Undirected Graphs
Graph-processing challenges
1) Is a graph bipartite?
Solution: DFS
http://poj.org/problem?id=3041
2) Find a cycle. DFS
3) Euler tour. Is there a cycle that uses each edge exactly once? Answer: A connected graph is Eulerian iff all vertices have even degree.
4) Hamiltonian cycle. Find a cycle that visits every vertex exactly once. Intractable.
5) Graph isomorphism. Are two graphs identical except for vertex names? No one knows
6) Planarity. Lay out a graph in the plane without crossing edges? Linear-time DFS-based planarity algorithm by Tarjan.
Exercises
1 Nonrecursive depth-first search.
Implement depth-first search in an undirected graph without using recursion.
Use stack.
2 Diameter and center of a tree.Given a connected graph with no cycles
- Diameter: design a linear-time algorithm to find the longest simple path in the graph.
- Center: design a linear-time algorithm to find a vertex such that its maximum distance from any other vertex is minimized.
Diameter: divide and conquer.
Center: put root and all leaves into a queue, BFS.
3 Euler cycle. An Euler cycle in a graph is a cycle (not necessarily simple) that uses every edge in the graph exactly one.
- Show that a connected graph has an Euler cycle if and only if every vertex has even degree.
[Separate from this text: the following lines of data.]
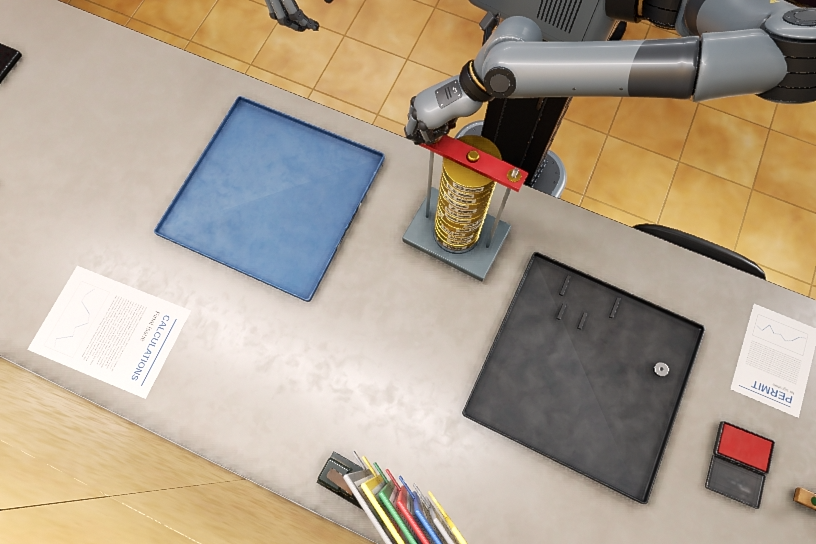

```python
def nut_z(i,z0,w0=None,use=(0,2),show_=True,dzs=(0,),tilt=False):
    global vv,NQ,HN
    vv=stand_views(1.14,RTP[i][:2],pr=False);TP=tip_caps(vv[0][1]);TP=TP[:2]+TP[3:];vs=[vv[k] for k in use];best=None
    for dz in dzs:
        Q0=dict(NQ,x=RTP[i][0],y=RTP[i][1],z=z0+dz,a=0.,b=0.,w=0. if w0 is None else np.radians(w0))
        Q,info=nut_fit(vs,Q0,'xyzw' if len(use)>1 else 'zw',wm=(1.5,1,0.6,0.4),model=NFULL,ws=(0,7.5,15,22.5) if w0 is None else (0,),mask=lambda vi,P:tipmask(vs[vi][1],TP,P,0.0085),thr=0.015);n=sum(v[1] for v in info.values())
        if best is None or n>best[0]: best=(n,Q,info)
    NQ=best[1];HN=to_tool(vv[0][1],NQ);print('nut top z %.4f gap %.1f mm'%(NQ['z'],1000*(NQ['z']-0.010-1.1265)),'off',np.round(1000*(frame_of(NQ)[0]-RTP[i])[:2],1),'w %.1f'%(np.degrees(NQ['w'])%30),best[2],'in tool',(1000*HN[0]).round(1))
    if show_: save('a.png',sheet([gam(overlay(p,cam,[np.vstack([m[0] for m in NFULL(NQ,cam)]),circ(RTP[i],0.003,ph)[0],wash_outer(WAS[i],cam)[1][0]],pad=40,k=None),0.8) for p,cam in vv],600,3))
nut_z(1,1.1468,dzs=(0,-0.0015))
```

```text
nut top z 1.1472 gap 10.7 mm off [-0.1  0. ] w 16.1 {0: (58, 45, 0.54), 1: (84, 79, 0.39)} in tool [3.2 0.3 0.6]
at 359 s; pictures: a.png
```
- Design a linear-time algorithm to determine whether a graph has an Euler cycle, and if so, find one.
Directed Graphs
https://algs4.cs.princeton.edu/42digraph/
DFS
- Reachability.
- Path finding.
- Topological sort.
- Directed cycle detection.
Basis for solving difficult digraph problems:
- 2-satisfiability.
- Directed Euler path.
- Strongly-connected components.
Reachability application:
- Mark: mark all reachable objects.
- Sweep: if object is unmarked, it is garbage (so add to free list).
- Memory cost: uses 1 extra mark bit per object (plus DFS stack).
BFS
BFS computs shortest paths from s to all other vertices in a digraph in time poroportional to E + V.
Multiple-source shortest paths.
- Given a digraph and a set of source vertices, find shortest path from any vertex in the set to each other vertex.
- Use BFS, but initialize by enqueuing all source vertices.
Cycle detection: BFS is reasonable only if the graph is undirected.
Topological sort
DAG. Directed acyclic graph.
Topological sort. Redraw DAG so all edges point upwards.
- Run depth-first search.
- Return vertices in reverse postorder.
- reverse postorder: put a node in the stack after all its neighbours have been processed.
A digraph has a topological order iff no directed cycle.
Given a digraph, fina a directed cycle.
- DFS. See text book for other solutions.
*** If use DFS, needs to perform cycle detection first, then do reverse postorder DFS
*** If use BFS, add node into the queue ONLY IF indegree is 0. BFS can be used to detect cycles
Strongly-connected Components
Def. Vertices v and w are strongly connected if there is both a directed path from v to w and a directed path from w to v.
Key property. Strong connectivity is an equivalence relation:
- v is strongly connected to v.
- If v is strongly connected to w, then w is strongly connected to v.
- If v is strongly connected to w and w to x, then v is strongly connected to x.
Kosaraju-Sharir algorithm
Intuition
- Strong components in G are same as in G_r
Kernel DAG. Contract each strong component into a single vertex.
Compute reverse postorder in G_r
Run DFS in G, visiting unmarked vertices in reverse postorder of G_r
- If there is no edge pointing from one to the next in the order, they are in different strong components.
Related problems:
In a directed graph, find minimum number of points that can traverse to all vertices in the graph
Summary
Single-source reachability in a digraph | DFS |
---|---|
Topological sort | DFS |
Strong components in a digraph | Kosarau-Sharir DFS (twice) |
Exercises
1 Shortest directed cycle.
Given a digraph G, design an efficient algorithm to find a directed cycle with the minimum number of edges (or report that the graph is acyclic). The running time of your algorithm should be at most proportional to V(E+V)and use space proportional to E+V, where V is the number of vertices and E is the number of edges.
2 Hamiltonian path in a DAG.
Given a directed acyclic graph, design a linear-time algorithm to determine whether it has a Hamiltonian path (a simple path that visits every vertex), and if so, find one.
Solution: Compute a topological sort and check if there is an edge between each consecutive pair of vertices in the topological order.
3 Reachable vertex.
1) DAG: Design a linear-time algorithm to determine whether a DAG has a vertex that is reachable from every other vertex, and if so, find one.
Solution: Compute the outdegree of each vertex.If the DAG exactly one vertex v with outdegree 0, then it is reachable from every other vertex. i.e. the last node in the topological order
2) Digraph: Design a linear-time algorithm to determine whether a digraph has a vertex that is reachable from every other vertex, and if so, find one.